Un prototype de 10 mètres carrés envoyé à 1,5 million de kilomètres
Voilà pourquoi cette utopie technologique est étudiée très sérieusement par plusieurs équipes de scientifiques. Une étude récente de l’université de l’Utah s’est penchée sur la possibilité de répandre et disperser de la poussière dans l’espace, tandis qu’une équipe du Massachusetts Institute of Technology envisage de créer un bouclier constitué de « bulles spatiales ». L’été dernier, Istvan Szapudi, astronome de l’université d’Hawaï, a publié un article proposant d’attacher un grand bouclier solaire à un astéroïde reconverti.
Les plus avancés semblent être des chercheurs du Technion Institute of Technology de Haïfa en Israël. L’équipe est menée par Yoram Rozen, physicien et directeur du Asher Space Research Institute. Elle est prête à construire un prototype de 10 mètres carrés et l’envoyer dans l’espace vers un point fixe entre la Terre et le soleil appelé point de Lagrange 1 ou L1. Il est situé à environ 1,5 million de kilomètres de la Terre, soit quatre fois la distance moyenne entre la Terre et la Lune. À cet endroit, les forces gravitationnelles de la Terre et du Soleil s’annulent.
« Nous n’allons pas sauver la planète… mais montrer que c’est possible »
« Nous pouvons montrer au monde qu’il existe une solution efficace et l’augmenter à la taille nécessaire », a déclaré Yoram Rozen au New York Times. Le prototype du Technion consiste à fixer des voiles solaires légères à un petit satellite. Il ferait des allers-retours entre L1 et un autre point d’équilibre, la voile s’inclinant en fonction de l’orientation du rayonnement solaire un peu comme une lamelle sur un store vénitien. Cela permettrait de maintenir le satellite sur un parcours stable et d’éliminer le besoin d’un système de propulsion.

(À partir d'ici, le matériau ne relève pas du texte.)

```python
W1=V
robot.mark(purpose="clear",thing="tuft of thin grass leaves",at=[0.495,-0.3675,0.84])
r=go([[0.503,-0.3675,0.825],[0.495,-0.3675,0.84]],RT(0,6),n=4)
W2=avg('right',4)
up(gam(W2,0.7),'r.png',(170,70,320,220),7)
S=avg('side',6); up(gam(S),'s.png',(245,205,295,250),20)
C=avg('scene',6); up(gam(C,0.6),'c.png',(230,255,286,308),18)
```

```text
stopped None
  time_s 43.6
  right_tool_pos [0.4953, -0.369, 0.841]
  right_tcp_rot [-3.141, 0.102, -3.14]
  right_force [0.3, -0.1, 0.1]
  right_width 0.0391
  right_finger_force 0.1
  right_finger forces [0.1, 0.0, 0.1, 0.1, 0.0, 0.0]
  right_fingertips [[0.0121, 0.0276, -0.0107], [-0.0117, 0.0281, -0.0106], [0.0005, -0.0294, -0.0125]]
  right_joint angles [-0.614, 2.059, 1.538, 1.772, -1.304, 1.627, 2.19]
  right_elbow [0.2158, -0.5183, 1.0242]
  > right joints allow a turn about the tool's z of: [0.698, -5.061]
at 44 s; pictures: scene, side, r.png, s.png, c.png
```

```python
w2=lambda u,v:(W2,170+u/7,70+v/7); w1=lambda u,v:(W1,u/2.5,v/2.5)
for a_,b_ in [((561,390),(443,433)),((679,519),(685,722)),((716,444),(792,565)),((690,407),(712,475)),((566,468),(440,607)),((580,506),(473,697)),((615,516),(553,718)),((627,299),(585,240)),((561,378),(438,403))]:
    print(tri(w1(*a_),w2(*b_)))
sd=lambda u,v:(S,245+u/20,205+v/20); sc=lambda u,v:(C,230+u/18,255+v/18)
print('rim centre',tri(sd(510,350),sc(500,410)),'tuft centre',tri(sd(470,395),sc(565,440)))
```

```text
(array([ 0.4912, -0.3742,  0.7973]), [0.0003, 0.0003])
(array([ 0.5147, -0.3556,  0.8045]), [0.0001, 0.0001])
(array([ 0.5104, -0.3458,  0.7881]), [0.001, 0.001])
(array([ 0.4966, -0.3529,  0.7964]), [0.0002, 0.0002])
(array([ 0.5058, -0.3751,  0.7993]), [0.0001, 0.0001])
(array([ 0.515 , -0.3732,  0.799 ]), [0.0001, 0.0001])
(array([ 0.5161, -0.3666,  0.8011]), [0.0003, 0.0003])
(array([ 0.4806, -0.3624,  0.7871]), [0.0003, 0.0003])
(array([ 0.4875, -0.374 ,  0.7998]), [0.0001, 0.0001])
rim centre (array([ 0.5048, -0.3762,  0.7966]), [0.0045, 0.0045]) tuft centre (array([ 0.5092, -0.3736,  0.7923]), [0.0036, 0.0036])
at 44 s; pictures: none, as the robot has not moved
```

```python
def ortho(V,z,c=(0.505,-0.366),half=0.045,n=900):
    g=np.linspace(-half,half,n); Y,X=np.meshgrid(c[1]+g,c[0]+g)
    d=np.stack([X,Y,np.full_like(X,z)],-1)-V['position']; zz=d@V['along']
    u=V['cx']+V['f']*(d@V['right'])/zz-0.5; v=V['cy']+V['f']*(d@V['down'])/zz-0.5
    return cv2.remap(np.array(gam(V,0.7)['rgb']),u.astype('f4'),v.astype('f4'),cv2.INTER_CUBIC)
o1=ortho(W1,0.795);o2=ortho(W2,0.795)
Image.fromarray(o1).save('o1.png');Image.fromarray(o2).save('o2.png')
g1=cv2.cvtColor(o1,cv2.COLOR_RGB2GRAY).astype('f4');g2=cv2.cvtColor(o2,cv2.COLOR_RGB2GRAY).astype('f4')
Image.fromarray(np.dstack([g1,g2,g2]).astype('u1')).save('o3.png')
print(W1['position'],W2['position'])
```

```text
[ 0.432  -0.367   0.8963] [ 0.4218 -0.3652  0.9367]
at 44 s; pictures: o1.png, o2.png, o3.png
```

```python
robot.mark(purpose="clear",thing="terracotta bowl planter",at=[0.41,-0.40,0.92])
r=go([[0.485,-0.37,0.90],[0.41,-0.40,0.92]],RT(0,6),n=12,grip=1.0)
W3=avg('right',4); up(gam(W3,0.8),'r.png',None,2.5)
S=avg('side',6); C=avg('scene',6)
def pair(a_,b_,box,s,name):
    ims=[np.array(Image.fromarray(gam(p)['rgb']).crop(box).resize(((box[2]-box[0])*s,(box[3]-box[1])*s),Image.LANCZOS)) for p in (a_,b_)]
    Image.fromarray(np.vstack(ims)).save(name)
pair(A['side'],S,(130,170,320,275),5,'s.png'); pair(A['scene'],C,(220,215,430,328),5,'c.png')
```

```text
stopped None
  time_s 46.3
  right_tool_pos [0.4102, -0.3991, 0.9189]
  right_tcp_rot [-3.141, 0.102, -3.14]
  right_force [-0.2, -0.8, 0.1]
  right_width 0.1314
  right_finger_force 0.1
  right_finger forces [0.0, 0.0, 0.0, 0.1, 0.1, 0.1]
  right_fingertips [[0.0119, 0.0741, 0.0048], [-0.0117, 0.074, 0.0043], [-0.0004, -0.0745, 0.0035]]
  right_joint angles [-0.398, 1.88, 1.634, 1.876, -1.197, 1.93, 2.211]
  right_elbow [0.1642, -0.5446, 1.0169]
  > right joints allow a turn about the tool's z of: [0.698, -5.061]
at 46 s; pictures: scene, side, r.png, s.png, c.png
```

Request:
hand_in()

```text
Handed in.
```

Selon M. Rozen, son équipe pourrait lancer son prototype dans les trois ans. Il considère qu’une version grandeur nature coûterait des milliers de milliards de dollars mais réduirait la température de la Terre de 1,5 degré Celsius en deux ans. Mais pour bloquer la quantité nécessaire de rayonnement solaire, le bouclier devrait avoir une superficie d’environ un million de kilomètres carrés…
Une multitude de parasols plutôt qu’un bouclier géant
Un bouclier de cette taille pèserait au moins 2,5 millions de tonnes, ce qui est bien trop lourd pour être lancé dans l’espace. Le projet devrait donc comporter une série de parasols plus petits. Ils ne bloqueraient pas complètement la lumière du soleil, mais projetteraient plutôt une ombre légèrement diffuse sur la Terre. « Au Technion, nous n’allons pas sauver la planète. Mais nous allons montrer que c’est possible », conclut M. Rozen.
En fait, l’idée n’est pas vraiment nouvelle. Dès 1989, James Early du Lawrence Livermore National Laboratory américain a envisagé la possibilité de positionner un « bouclier solaire spatial » en L1. En 2006, Roger Angel, astronome à l’université de l’Arizona, a présenté une autre proposition de bouclier solaire déflecteur à la National Academy of Sciences américaine. Il avait alors obtenu une subvention de l’Institute for Advanced Concepts de la NASA pour poursuivre ses recherches. Il a suggéré d’envoyer des milliards d’engins spatiaux très légers à L1, en utilisant un film transparent et une technologie d’orientation qui empêcherait les appareils de dériver hors de leur orbite.